10. Modality / A. Necessity / 7. Natural Necessity
5047 The world is physically necessary, as its contrary would imply imperfection or moral absurdity [Leibniz]
     Full Idea: Although the world is not metaphysically necessary, such that its contrary would imply a contradiction or logical absurdity, it is necessary physically, that is, determined in such a way that its contrary would imply imperfection or moral absurdity.
     From: Gottfried Leibniz (On the Ultimate Origination of Things [1697], p.139)
     A reaction: How does Leibniz know things like this? The distinction between 'metaphysical' necessity and 'natural' (what he calls 'physical') necessity is a key idea. But natural necessity is controversial. See 'Essentialism'.
18. Thought / B. Mechanics of Thought / 5. Mental Files
16369 There is a single file per object, memorised, reactivated, consolidated and expanded [Papineau, by Recanati]
     Full Idea: For Papineau there is just one file, which is initialised on the first encounter with the object, stored in memory, reactivated on further encounters, and consolidated with familiarity. Accumulation of information shows it is the same file.

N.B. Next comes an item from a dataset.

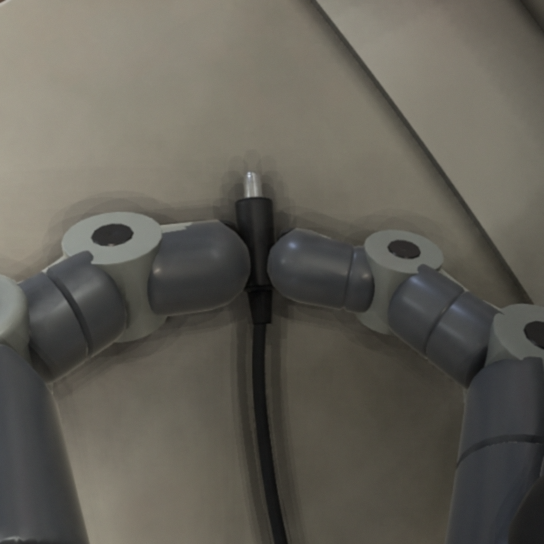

     From: report of David Papineau (Phenomenal and Perceptual Concepts [2006]) by François Recanati - Mental Files 7.2
     A reaction: Recanati attempts to refute this view, defending a more complex taxonomy of files. I'm sympathetic to Papineau, as distinct shift in file type doesn't sound very plausible. Simplicity suggests Papineau as a better starting-point.
20. Action / C. Motives for Action / 3. Acting on Reason / a. Practical reason
19343 We follow the practical rule which always seeks maximum effect for minimum cost [Leibniz]
     Full Idea: In practical affairs one always follows the decision rule in accordance with which one ought to seek the maximum or the minimum: namely, one prefers the maximum effect at the minimum cost, so to speak.
     From: Gottfried Leibniz (On the Ultimate Origination of Things [1697], p.150)
     A reaction: Animals probably do that too, and even water sort of obeys the rule when it runs downhill.
26. Natural Theory / A. Speculations on Nature / 1. Nature
19429 The principle of determination in things obtains the greatest effect with the least effort [Leibniz]
     Full Idea: There is always in things a principle of determination which is based on consideration of maximum and minimum, such that the greatest effect is obtained with the least, so to speak, expenditure.
     From: Gottfried Leibniz (On the Ultimate Origination of Things [1697], p.347)
     A reaction: This is obvious in human endeavours. Leibniz applied it to physics, producing a principle that shortest paths are always employed. It has a different formal name in modern physics, I think. He says if you make an unrestricted triangle, it is equilateral.